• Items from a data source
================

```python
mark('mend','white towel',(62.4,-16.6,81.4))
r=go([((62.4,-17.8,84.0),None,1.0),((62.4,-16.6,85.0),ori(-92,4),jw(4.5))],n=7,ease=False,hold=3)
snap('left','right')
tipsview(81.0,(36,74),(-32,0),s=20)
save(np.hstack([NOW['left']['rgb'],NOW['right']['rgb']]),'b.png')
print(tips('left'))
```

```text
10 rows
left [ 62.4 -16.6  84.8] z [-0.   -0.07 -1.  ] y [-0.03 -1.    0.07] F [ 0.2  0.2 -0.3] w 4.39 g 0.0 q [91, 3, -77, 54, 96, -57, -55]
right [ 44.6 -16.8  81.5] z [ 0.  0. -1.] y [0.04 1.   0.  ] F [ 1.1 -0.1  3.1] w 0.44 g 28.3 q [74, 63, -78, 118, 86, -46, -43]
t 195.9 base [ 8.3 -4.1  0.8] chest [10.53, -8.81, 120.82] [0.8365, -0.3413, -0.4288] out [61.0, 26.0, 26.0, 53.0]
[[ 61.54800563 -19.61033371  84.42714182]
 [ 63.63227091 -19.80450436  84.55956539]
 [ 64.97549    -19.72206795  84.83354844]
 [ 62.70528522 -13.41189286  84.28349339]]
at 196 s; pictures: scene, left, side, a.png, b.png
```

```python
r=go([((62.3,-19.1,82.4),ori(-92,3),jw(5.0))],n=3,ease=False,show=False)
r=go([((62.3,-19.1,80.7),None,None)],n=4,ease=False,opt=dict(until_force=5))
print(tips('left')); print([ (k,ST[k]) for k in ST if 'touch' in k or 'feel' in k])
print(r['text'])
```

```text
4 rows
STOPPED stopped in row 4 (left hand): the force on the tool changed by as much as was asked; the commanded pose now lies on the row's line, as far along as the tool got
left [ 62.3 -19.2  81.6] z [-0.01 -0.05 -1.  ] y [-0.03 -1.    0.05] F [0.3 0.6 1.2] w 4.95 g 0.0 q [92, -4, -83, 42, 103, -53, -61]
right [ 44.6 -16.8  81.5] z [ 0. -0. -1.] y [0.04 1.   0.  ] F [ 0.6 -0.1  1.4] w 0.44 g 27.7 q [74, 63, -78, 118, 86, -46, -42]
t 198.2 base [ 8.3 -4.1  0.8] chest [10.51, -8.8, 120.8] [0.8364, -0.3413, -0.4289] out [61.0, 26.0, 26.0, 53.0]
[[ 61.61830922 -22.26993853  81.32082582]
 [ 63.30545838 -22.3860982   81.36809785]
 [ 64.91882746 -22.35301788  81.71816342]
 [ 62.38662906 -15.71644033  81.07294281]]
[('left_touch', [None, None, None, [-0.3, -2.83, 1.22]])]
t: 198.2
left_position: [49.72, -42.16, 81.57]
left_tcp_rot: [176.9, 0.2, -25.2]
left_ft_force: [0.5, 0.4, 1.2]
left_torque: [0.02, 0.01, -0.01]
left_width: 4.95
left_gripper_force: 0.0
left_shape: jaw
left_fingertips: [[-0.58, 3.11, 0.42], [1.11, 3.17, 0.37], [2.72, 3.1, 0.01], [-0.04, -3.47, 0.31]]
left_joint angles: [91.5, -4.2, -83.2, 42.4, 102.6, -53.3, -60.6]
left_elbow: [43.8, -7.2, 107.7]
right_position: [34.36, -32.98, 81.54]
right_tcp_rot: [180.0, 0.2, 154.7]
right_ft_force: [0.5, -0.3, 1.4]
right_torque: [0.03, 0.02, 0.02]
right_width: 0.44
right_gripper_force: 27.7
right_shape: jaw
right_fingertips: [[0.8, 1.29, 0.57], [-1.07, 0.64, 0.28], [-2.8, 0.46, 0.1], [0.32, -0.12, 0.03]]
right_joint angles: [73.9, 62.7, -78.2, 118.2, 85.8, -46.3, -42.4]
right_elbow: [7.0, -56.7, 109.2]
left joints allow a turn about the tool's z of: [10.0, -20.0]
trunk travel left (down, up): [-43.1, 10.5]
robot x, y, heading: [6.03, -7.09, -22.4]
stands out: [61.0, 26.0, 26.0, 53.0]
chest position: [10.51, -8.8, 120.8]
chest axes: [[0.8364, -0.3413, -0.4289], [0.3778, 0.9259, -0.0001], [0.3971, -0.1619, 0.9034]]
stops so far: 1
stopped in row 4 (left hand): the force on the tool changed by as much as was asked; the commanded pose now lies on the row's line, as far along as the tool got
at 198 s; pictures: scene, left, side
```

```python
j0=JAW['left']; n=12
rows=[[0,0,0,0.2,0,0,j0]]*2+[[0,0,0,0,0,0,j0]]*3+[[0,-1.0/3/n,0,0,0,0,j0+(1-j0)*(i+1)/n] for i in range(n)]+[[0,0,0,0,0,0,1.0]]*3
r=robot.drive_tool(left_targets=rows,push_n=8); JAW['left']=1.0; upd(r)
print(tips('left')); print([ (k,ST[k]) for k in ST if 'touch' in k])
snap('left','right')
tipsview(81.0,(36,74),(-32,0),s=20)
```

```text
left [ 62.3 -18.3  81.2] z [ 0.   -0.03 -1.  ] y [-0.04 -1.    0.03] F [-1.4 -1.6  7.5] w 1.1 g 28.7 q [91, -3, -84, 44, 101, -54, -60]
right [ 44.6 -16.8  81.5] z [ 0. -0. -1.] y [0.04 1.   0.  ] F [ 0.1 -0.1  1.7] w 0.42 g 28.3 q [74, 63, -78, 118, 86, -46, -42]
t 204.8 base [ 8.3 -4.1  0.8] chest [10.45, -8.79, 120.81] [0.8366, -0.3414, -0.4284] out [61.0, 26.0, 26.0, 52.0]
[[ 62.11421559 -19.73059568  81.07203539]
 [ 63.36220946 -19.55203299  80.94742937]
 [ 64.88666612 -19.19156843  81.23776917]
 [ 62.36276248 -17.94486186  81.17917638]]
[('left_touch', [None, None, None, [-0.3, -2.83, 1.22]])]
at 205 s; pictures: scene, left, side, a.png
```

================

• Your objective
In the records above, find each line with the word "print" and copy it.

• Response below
print(tips('left'))
print(tips('left')); print([ (k,ST[k]) for k in ST if 'touch' in k or 'feel' in k])
print(r['text'])
print(tips('left')); print([ (k,ST[k]) for k in ST if 'touch' in k])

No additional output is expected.